Entscheidungsstichwort (Thema)
Gesetzliche Unfallversicherung. Unfallfolgen. HWS-Distorsion. chronischer Tinnitus. Hyperakusis. Normalhörigkeit
Orientierungssatz
1. Folge einer unfallbedingten HWS-Distorsion kann auch das Auftreten eines Tinnitus sein.
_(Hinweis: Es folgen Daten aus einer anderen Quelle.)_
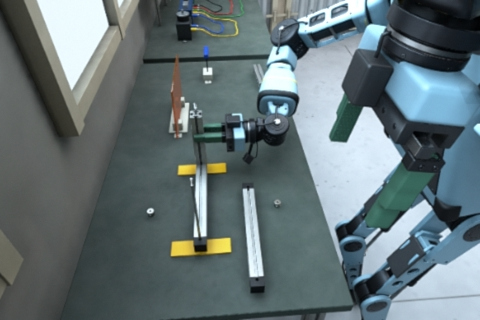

2. Für die Kausalität leichter Distorsionen der HWS gilt: je länger das beschwerdefreie Intervall nach dem Unfall und je protrahierter der Verlauf mit Ausweitung der Symptomatik später war, desto weniger wahrscheinlich ist, dass der Unfall die alleinige und wesentliche Ursache für das Beschwerdebild war.
Tenor
Auf die Berufung der Klägerin werden das Urteil des Sozialgerichts Neuruppin vom 30. April 2009 sowie der Bescheid der Beklagten vom 05. Oktober 2005 in der Gestalt des Widerspruchsbescheides vom 24. Februar 2006 geändert und festgestellt, dass der Tinnitus links auch über den 31. Juli 2004 hinaus Folge des Arbeitsunfalls vom 20. November 2003 ist. Im Übrigen wird die Berufung zurückgewiesen.
Die Beklagte erstattet der Klägerin die Hälfte der notwendigen außergerichtlichen Kosten des erst- und zweitinstanzlichen Verfahrens.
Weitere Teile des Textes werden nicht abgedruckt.